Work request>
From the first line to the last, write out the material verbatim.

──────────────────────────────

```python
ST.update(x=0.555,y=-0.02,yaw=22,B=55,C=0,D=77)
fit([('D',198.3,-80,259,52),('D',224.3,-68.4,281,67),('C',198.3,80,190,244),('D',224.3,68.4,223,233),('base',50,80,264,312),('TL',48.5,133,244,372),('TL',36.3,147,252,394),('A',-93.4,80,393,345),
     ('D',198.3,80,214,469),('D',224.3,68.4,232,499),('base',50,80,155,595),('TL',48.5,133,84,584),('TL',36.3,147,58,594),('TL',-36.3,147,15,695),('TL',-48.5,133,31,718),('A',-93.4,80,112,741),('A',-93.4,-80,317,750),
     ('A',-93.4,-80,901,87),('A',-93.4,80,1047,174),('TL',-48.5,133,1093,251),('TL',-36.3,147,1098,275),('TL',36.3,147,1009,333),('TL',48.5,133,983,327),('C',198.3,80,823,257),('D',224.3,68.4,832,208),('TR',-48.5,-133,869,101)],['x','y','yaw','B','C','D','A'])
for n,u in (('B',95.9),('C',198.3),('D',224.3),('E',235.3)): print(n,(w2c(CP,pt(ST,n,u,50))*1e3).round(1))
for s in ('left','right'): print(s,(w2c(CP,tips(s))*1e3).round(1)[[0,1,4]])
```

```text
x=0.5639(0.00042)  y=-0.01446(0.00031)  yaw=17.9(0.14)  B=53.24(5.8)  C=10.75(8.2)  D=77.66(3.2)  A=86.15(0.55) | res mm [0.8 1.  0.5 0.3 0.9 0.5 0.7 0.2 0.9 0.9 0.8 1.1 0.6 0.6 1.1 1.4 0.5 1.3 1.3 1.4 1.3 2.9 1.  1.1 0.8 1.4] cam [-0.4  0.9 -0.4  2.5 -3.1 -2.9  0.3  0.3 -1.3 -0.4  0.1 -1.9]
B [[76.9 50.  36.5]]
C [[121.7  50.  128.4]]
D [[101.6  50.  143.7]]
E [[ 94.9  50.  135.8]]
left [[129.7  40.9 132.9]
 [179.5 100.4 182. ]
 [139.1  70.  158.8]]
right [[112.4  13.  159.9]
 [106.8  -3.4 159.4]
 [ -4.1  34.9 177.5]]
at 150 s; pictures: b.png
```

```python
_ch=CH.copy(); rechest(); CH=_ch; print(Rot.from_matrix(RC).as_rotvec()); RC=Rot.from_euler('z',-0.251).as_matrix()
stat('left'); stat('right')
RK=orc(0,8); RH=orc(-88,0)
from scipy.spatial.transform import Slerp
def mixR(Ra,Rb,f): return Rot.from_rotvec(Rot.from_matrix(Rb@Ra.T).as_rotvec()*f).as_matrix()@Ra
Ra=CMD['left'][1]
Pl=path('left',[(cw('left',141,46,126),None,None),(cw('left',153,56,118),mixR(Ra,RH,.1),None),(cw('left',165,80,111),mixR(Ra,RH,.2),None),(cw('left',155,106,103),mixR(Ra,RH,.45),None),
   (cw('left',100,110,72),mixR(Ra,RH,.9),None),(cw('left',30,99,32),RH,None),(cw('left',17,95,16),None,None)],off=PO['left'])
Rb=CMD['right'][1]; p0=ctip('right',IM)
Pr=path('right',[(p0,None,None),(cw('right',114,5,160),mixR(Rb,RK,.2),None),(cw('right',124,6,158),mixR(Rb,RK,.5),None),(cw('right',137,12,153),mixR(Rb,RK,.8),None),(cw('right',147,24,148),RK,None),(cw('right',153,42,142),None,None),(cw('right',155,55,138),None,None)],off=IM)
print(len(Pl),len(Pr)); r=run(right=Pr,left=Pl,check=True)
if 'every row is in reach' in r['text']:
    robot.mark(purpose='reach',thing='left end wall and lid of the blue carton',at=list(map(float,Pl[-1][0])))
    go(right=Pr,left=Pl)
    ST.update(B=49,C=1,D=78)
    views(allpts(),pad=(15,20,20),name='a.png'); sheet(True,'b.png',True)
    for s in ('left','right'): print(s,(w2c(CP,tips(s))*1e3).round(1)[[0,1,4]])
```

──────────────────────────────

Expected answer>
```python
ST.update(x=0.555,y=-0.02,yaw=22,B=55,C=0,D=77)
fit([('D',198.3,-80,259,52),('D',224.3,-68.4,281,67),('C',198.3,80,190,244),('D',224.3,68.4,223,233),('base',50,80,264,312),('TL',48.5,133,244,372),('TL',36.3,147,252,394),('A',-93.4,80,393,345),
     ('D',198.3,80,214,469),('D',224.3,68.4,232,499),('base',50,80,155,595),('TL',48.5,133,84,584),('TL',36.3,147,58,594),('TL',-36.3,147,15,695),('TL',-48.5,133,31,718),('A',-93.4,80,112,741),('A',-93.4,-80,317,750),
     ('A',-93.4,-80,901,87),('A',-93.4,80,1047,174),('TL',-48.5,133,1093,251),('TL',-36.3,147,1098,275),('TL',36.3,147,1009,333),('TL',48.5,133,983,327),('C',198.3,80,823,257),('D',224.3,68.4,832,208),('TR',-48.5,-133,869,101)],['x','y','yaw','B','C','D','A'])
for n,u in (('B',95.9),('C',198.3),('D',224.3),('E',235.3)): print(n,(w2c(CP,pt(ST,n,u,50))*1e3).round(1))
for s in ('left','right'): print(s,(w2c(CP,tips(s))*1e3).round(1)[[0,1,4]])
```

```text
x=0.5639(0.00042)  y=-0.01446(0.00031)  yaw=17.9(0.14)  B=53.24(5.8)  C=10.75(8.2)  D=77.66(3.2)  A=86.15(0.55) | res mm [0.8 1.  0.5 0.3 0.9 0.5 0.7 0.2 0.9 0.9 0.8 1.1 0.6 0.6 1.1 1.4 0.5 1.3 1.3 1.4 1.3 2.9 1.  1.1 0.8 1.4] cam [-0.4  0.9 -0.4  2.5 -3.1 -2.9  0.3  0.3 -1.3 -0.4  0.1 -1.9]
B [[76.9 50.  36.5]]
C [[121.7  50.  128.4]]
D [[101.6  50.  143.7]]
E [[ 94.9  50.  135.8]]
left [[129.7  40.9 132.9]
 [179.5 100.4 182. ]
 [139.1  70.  158.8]]
right [[112.4  13.  159.9]
 [106.8  -3.4 159.4]
 [ -4.1  34.9 177.5]]
at 150 s; pictures: b.png
```

```python
_ch=CH.copy(); rechest(); CH=_ch; print(Rot.from_matrix(RC).as_rotvec()); RC=Rot.from_euler('z',-0.251).as_matrix()
stat('left'); stat('right')
RK=orc(0,8); RH=orc(-88,0)
from scipy.spatial.transform import Slerp
def mixR(Ra,Rb,f): return Rot.from_rotvec(Rot.from_matrix(Rb@Ra.T).as_rotvec()*f).as_matrix()@Ra
Ra=CMD['left'][1]
Pl=path('left',[(cw('left',141,46,126),None,None),(cw('left',153,56,118),mixR(Ra,RH,.1),None),(cw('left',165,80,111),mixR(Ra,RH,.2),None),(cw('left',155,106,103),mixR(Ra,RH,.45),None),
   (cw('left',100,110,72),mixR(Ra,RH,.9),None),(cw('left',30,99,32),RH,None),(cw('left',17,95,16),None,None)],off=PO['left'])
Rb=CMD['right'][1]; p0=ctip('right',IM)
Pr=path('right',[(p0,None,None),(cw('right',114,5,160),mixR(Rb,RK,.2),None),(cw('right',124,6,158),mixR(Rb,RK,.5),None),(cw('right',137,12,153),mixR(Rb,RK,.8),None),(cw('right',147,24,148),RK,None),(cw('right',153,42,142),None,None),(cw('right',155,55,138),None,None)],off=IM)
print(len(Pl),len(Pr)); r=run(right=Pr,left=Pl,check=True)
if 'every row is in reach' in r['text']:
    robot.mark(purpose='reach',thing='left end wall and lid of the blue carton',at=list(map(float,Pl[-1][0])))
    go(right=Pr,left=Pl)
    ST.update(B=49,C=1,D=78)
    views(allpts(),pad=(15,20,20),name='a.png'); sheet(True,'b.png',True)
    for s in ('left','right'): print(s,(w2c(CP,tips(s))*1e3).round(1)[[0,1,4]])
```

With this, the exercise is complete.